Quella suggestione moderata: un governo guidato da Giorgetti

Paolo Bracalini

Ogni volta che la leadership di Salvini subisce una battuta d’arresto, come per la non vittoria in Emilia Romagna (nella Lega la davano per fatta), riprendono le quotazioni dell’eterno numero due del partito, Giancarlo Giorgetti.

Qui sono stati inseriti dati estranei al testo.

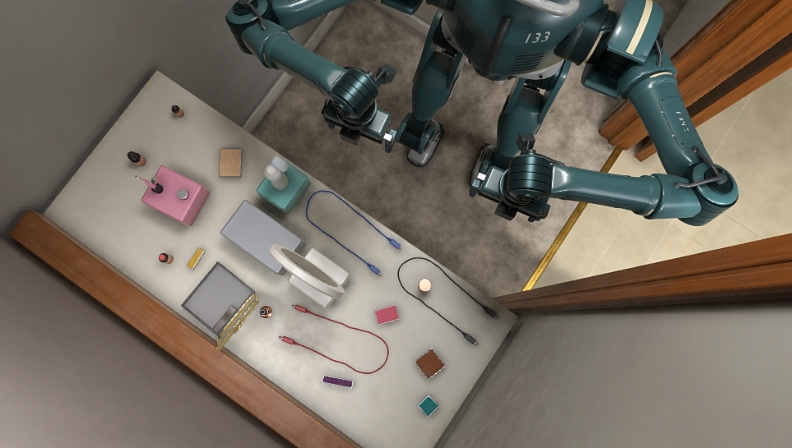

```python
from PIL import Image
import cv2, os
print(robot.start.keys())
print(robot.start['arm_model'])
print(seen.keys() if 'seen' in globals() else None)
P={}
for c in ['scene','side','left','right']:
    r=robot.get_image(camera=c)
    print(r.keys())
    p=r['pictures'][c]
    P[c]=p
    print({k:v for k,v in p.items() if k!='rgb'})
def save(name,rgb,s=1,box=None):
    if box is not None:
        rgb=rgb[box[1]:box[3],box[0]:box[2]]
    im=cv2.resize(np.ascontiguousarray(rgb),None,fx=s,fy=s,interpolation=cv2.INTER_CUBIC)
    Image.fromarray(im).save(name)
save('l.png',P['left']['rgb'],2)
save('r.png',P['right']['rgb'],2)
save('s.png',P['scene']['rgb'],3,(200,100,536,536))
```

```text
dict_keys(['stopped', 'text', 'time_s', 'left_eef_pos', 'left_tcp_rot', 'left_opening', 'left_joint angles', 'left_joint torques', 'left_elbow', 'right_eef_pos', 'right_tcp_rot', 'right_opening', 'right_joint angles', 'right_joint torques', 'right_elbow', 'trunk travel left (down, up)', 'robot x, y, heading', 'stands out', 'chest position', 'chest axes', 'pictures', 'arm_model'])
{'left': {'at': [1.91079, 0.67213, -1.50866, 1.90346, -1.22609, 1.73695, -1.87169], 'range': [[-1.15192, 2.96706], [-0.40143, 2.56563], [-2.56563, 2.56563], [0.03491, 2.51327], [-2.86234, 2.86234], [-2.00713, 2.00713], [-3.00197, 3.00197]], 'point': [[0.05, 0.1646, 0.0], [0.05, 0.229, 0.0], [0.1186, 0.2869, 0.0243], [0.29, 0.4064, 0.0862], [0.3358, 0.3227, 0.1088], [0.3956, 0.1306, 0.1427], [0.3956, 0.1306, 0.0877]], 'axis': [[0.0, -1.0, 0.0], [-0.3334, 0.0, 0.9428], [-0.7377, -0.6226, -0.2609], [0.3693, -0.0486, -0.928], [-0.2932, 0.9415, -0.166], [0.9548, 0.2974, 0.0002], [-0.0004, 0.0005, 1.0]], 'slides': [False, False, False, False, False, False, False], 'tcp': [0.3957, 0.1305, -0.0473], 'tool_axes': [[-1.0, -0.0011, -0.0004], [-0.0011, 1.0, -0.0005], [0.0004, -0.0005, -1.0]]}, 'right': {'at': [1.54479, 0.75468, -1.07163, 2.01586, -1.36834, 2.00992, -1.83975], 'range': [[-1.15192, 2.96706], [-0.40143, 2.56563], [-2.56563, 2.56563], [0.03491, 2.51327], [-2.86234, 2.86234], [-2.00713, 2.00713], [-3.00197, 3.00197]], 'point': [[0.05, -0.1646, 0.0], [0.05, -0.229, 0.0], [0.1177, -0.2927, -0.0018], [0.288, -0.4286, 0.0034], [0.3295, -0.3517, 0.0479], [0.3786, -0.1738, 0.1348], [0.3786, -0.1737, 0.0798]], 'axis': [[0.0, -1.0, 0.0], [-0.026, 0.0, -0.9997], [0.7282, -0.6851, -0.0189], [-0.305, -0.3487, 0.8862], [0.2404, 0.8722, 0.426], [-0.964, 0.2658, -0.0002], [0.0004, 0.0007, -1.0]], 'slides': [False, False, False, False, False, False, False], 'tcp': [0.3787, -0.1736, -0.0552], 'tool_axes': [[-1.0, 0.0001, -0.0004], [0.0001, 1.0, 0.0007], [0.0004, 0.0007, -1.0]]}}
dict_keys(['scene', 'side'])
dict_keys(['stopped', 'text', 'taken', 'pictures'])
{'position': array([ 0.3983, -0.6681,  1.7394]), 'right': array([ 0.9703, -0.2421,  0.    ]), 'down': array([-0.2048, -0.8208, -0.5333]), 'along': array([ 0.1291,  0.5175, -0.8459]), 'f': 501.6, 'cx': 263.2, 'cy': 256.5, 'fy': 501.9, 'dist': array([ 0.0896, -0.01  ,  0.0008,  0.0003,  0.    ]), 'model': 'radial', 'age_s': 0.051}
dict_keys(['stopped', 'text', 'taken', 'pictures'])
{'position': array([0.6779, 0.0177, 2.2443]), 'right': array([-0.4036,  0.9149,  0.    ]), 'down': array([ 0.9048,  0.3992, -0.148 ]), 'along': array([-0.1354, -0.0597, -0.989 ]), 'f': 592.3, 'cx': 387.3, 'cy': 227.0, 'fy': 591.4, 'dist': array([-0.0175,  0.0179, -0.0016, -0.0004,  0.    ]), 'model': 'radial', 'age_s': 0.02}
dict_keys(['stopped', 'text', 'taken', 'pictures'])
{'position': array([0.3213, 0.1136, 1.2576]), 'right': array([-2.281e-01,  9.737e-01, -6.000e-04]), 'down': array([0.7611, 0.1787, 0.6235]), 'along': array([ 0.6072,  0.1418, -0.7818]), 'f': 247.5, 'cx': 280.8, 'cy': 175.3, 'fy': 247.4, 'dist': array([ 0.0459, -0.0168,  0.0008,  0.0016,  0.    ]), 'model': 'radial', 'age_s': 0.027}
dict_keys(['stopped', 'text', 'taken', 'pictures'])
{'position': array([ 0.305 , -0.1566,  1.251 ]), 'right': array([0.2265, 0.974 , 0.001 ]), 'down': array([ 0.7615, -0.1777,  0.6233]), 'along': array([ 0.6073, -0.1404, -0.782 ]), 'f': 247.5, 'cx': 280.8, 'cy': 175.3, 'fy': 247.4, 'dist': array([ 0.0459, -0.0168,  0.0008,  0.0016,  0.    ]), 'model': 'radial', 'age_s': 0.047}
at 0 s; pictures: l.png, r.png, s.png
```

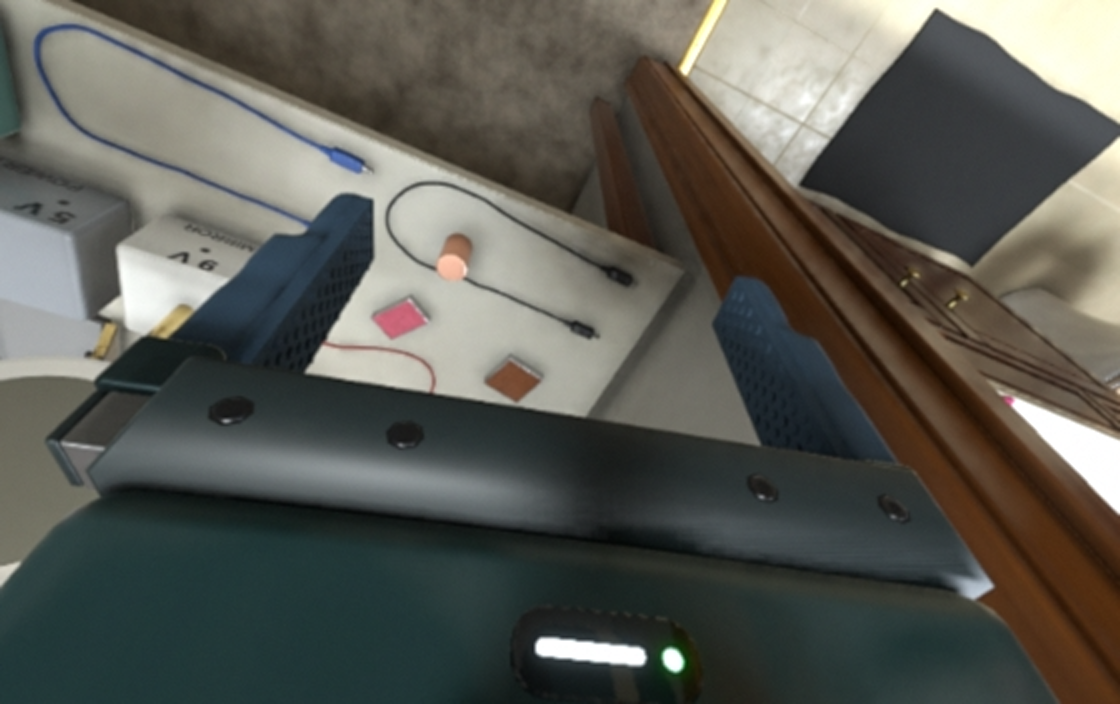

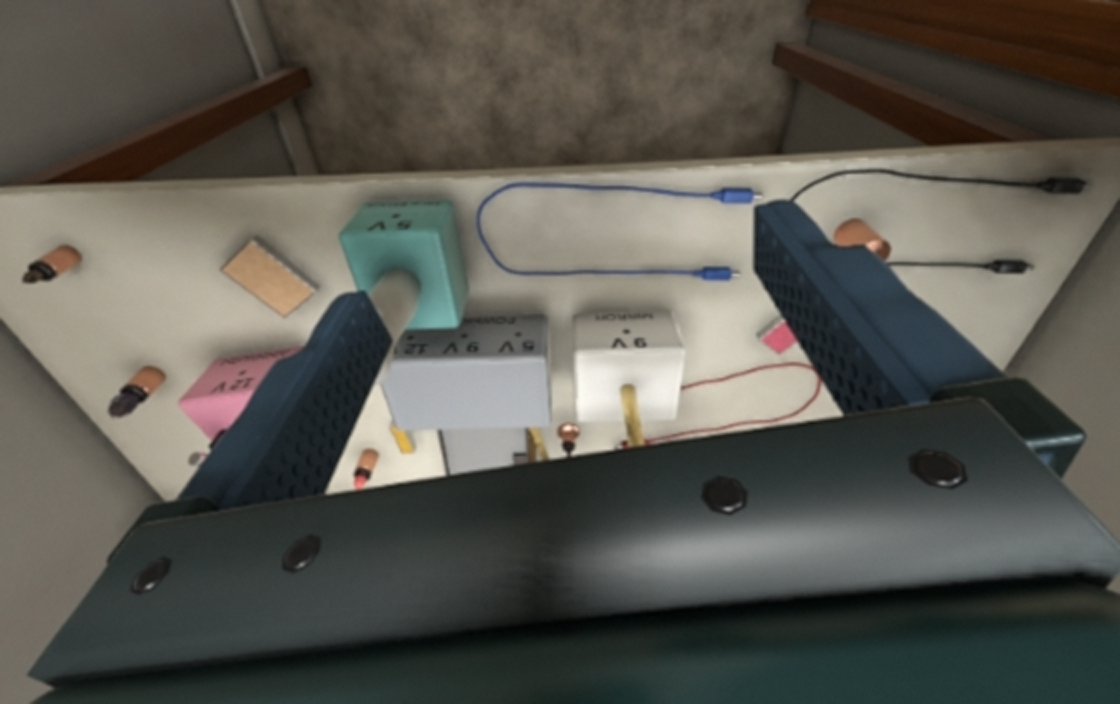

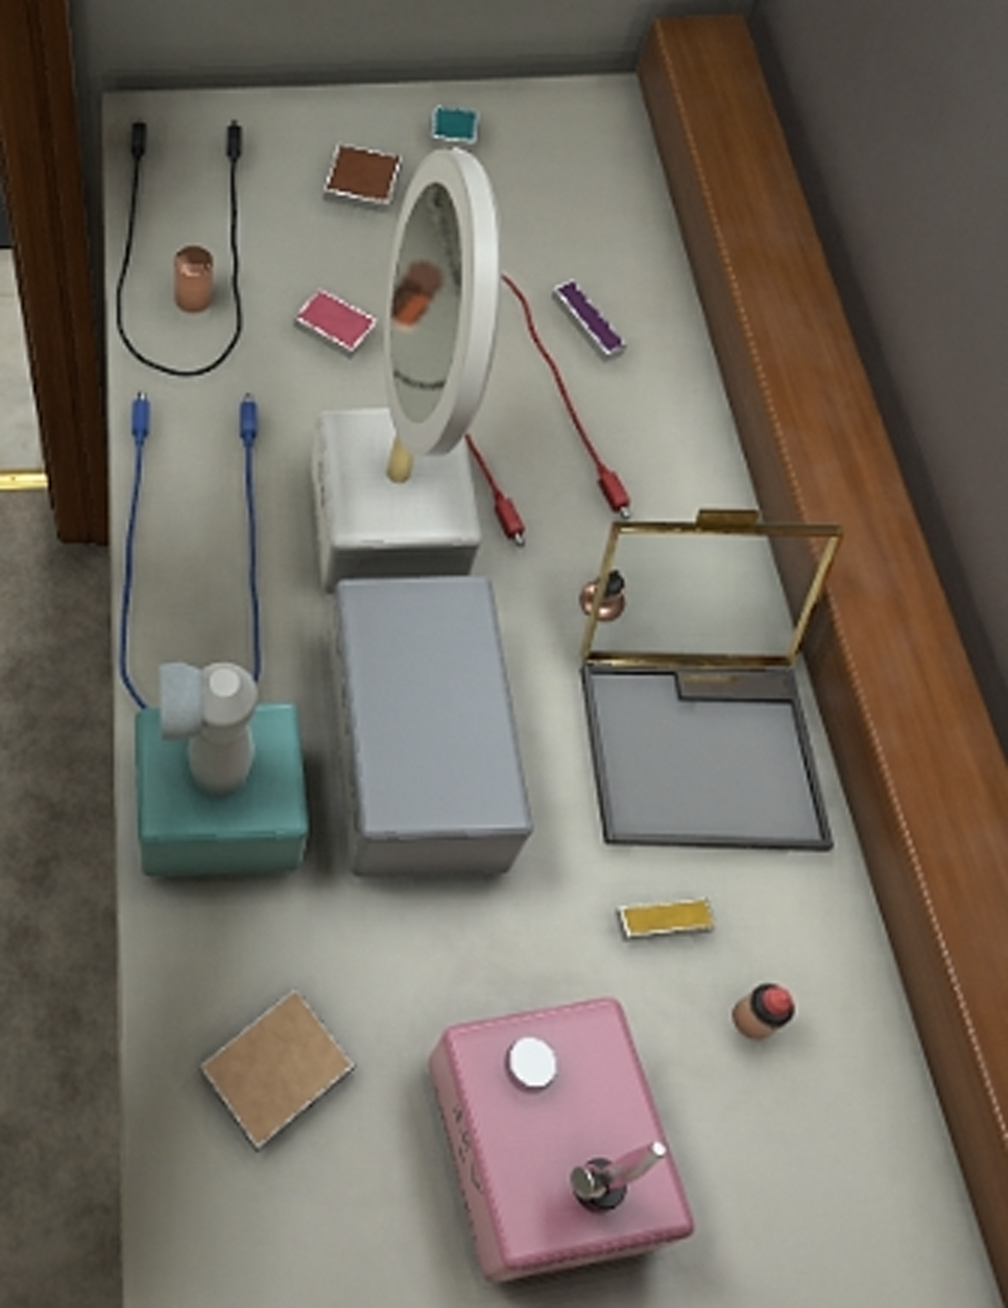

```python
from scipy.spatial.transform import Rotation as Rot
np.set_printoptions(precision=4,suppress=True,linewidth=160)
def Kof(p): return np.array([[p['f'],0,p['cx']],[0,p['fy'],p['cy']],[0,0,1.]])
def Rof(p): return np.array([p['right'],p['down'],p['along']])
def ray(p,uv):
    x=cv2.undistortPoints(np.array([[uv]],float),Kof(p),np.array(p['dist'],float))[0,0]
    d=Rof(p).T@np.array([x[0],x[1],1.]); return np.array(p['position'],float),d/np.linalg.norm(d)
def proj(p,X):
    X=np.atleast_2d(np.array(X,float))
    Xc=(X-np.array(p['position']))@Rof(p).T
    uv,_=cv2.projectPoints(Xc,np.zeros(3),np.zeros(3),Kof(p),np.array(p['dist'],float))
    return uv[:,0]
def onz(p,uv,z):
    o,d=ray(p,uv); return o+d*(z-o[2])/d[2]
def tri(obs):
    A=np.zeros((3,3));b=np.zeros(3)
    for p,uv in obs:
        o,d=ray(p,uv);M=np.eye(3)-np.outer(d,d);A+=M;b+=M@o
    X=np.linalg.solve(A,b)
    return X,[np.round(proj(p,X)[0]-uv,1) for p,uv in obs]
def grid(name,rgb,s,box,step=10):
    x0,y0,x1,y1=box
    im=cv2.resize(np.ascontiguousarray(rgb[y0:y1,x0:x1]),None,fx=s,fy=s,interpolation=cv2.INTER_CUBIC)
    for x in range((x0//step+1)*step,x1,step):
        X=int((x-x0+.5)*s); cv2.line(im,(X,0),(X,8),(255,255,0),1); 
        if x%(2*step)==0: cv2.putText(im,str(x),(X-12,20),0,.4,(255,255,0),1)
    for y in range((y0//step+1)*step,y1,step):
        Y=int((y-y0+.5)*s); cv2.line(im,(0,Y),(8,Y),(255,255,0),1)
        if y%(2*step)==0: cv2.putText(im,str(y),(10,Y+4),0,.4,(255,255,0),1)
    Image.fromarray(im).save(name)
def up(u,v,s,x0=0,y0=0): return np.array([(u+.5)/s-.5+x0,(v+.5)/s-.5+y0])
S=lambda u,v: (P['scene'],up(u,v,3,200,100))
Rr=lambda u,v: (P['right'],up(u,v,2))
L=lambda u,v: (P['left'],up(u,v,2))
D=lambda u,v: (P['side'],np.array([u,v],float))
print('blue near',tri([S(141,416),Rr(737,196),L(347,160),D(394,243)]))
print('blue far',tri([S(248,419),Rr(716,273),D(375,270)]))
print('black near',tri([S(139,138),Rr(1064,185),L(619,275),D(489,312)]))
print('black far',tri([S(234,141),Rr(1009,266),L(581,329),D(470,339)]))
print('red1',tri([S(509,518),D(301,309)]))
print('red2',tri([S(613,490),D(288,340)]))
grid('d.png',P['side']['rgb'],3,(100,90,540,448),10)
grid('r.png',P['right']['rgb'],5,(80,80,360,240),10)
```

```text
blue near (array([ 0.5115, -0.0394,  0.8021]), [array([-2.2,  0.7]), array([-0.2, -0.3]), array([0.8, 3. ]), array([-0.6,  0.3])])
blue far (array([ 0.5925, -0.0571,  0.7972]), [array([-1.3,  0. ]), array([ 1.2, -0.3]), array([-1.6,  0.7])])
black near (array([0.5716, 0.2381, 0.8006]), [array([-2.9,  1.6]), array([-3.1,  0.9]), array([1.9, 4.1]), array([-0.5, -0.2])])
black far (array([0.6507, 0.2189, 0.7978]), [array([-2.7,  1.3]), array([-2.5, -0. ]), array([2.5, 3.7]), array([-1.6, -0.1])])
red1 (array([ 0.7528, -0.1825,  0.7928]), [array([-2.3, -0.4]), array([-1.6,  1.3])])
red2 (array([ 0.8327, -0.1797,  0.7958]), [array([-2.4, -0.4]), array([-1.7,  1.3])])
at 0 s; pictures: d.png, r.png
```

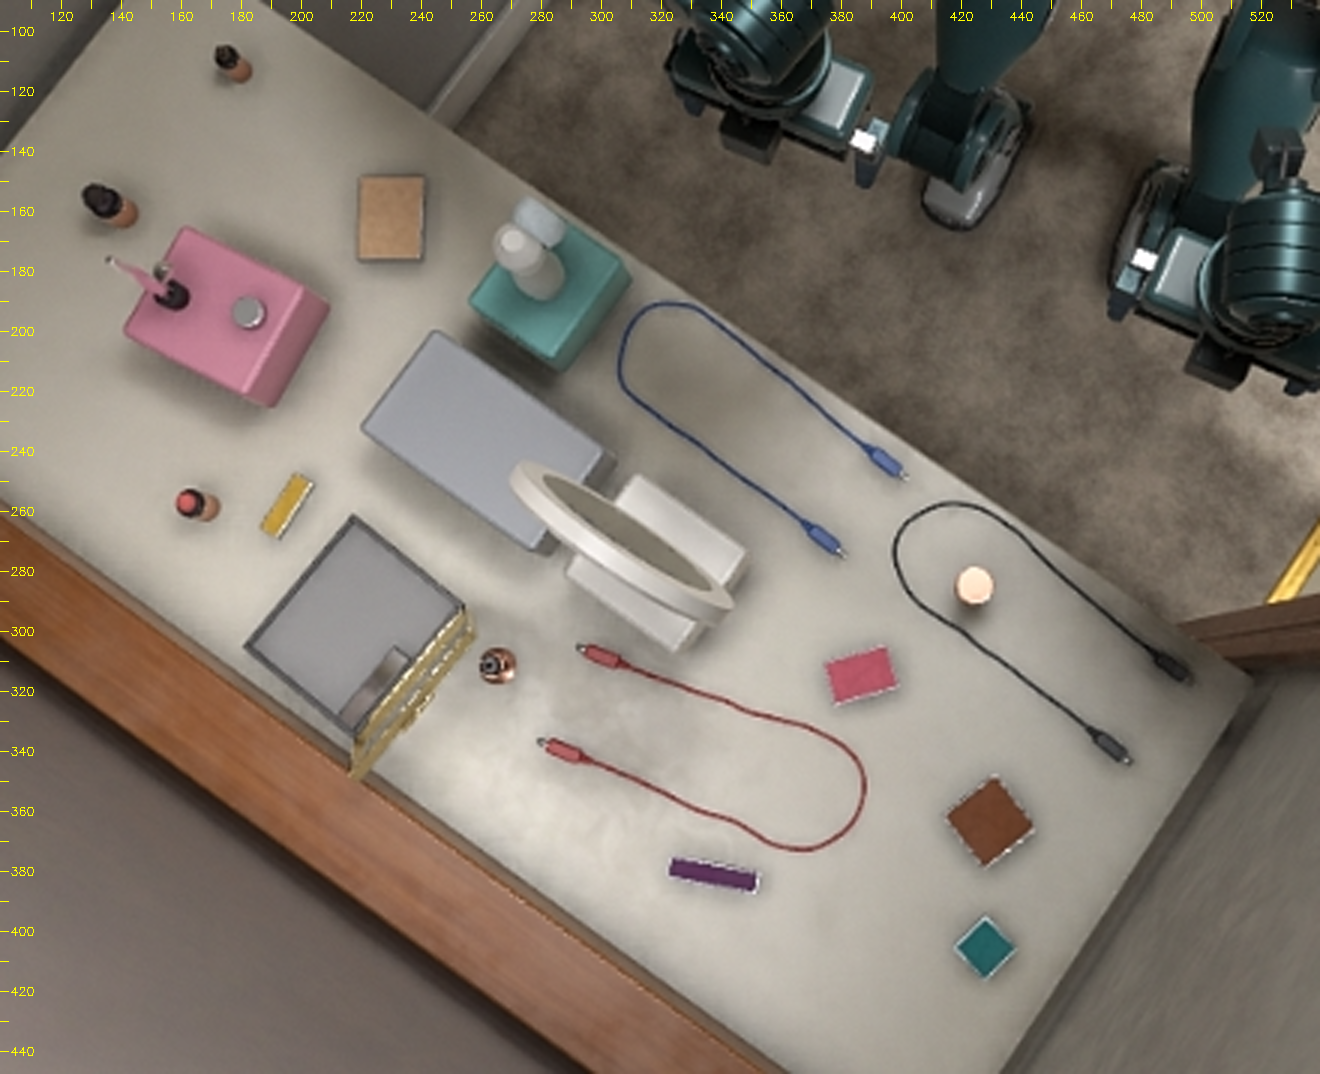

Settori trasversali extraleghisti guardano da sempre a lui come a un interlocutore più rassicurante e moderato rispetto a Salvini (ma era così anche con Bossi), l’uomo di collegamento ideale per una coalizione non troppo spostata sul sovranismo. L’ampio spettro delle relazioni dell’ex sottosegretario, che vanno da Draghi al Quirinale (fu scelto addirittura da Napolitano come uno dei suoi «saggi»), alimentano la costruzione di retroscena che lo vogliono al centro di progetti politici, nuove maggioranze, future premiership. Tanto più che Giorgetti, vista l’esperienza maturata sul campo, non fa mancare osservazioni critiche alla gestione di Salvini quando il capo ne sbaglia una. Così era successo la fine del governo gialloverde («Matteo ha sbagliato i tempi della crisi, doveva rompere prima…»), così succede anche per l’inciampo in Emilia Romagna, dove Giorgetti vede i segnali di un limite da colmare nell’azione di Salvini, «ci è mancato il voto delle città, servirà uno sforzo di visione per parlare con più efficacia a quegli elettori» più difficili da catturare con citofonate e slogan.